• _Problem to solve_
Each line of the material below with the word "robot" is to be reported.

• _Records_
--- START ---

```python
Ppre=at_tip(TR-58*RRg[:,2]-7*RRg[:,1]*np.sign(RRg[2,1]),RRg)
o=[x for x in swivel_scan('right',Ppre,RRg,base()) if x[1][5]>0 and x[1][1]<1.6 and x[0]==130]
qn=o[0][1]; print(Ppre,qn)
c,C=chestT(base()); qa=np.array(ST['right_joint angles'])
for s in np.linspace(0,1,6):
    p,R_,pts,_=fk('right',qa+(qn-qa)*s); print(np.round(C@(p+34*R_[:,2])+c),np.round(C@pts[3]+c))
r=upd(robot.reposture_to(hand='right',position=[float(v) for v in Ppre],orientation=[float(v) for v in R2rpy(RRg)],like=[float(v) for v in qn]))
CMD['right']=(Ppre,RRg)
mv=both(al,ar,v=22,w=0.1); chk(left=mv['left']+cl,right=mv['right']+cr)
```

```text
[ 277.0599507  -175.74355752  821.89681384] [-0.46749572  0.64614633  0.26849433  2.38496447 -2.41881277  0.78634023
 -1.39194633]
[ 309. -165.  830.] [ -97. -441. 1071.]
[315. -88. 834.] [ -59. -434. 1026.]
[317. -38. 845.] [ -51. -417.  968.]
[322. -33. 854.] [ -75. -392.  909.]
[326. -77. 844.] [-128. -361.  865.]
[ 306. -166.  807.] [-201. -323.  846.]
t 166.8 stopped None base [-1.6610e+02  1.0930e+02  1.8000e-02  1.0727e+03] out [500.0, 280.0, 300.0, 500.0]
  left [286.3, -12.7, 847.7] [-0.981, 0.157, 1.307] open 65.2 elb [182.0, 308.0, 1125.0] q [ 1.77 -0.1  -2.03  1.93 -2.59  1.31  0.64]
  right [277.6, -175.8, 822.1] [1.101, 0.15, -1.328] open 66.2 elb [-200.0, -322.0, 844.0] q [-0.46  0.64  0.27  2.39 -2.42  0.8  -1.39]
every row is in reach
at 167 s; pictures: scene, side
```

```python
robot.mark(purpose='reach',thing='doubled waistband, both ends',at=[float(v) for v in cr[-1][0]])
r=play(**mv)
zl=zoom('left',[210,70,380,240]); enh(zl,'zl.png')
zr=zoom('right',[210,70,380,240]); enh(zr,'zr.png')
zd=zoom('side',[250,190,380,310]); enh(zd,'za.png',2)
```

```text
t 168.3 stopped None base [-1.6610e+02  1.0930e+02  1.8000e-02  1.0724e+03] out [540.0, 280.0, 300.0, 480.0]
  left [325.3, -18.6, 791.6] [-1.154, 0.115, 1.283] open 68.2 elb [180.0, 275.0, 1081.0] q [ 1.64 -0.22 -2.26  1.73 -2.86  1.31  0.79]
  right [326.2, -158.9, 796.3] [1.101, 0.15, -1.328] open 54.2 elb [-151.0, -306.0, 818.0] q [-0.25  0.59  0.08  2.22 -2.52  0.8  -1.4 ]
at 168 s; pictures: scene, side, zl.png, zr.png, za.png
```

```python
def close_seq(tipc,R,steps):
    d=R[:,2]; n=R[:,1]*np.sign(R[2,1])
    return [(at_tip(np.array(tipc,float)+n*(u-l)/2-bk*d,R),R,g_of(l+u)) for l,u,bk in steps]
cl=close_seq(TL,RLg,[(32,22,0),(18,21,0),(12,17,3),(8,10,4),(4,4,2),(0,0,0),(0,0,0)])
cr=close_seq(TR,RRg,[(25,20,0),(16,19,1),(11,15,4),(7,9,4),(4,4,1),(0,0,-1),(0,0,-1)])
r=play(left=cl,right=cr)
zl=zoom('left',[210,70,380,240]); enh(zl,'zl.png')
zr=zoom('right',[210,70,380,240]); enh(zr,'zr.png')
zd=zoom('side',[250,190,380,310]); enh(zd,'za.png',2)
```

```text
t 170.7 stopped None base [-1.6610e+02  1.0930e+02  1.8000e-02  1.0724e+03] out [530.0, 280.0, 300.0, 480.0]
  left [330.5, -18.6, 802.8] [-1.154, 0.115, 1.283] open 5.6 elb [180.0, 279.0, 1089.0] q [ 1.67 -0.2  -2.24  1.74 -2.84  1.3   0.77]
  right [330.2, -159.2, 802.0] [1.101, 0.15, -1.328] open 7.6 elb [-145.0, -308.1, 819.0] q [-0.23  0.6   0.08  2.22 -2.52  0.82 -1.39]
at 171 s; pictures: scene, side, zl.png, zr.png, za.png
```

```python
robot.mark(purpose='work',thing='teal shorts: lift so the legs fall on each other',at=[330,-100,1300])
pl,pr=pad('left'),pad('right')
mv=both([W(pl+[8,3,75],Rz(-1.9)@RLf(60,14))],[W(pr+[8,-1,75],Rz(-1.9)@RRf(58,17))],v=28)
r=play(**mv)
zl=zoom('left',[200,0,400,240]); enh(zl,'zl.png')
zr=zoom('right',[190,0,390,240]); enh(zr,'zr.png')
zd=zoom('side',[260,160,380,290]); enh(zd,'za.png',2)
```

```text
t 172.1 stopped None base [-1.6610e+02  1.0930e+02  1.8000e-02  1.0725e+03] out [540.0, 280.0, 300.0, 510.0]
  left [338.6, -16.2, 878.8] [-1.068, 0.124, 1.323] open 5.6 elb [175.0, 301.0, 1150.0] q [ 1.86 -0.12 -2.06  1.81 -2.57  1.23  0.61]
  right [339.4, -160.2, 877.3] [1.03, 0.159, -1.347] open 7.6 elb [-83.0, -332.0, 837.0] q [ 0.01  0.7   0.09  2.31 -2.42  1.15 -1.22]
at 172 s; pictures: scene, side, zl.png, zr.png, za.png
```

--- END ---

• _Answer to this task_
r=upd(robot.reposture_to(hand='right',position=[float(v) for v in Ppre],orientation=[float(v) for v in R2rpy(RRg)],like=[float(v) for v in qn]))
robot.mark(purpose='reach',thing='doubled waistband, both ends',at=[float(v) for v in cr[-1][0]])
robot.mark(purpose='work',thing='teal shorts: lift so the legs fall on each other',at=[330,-100,1300])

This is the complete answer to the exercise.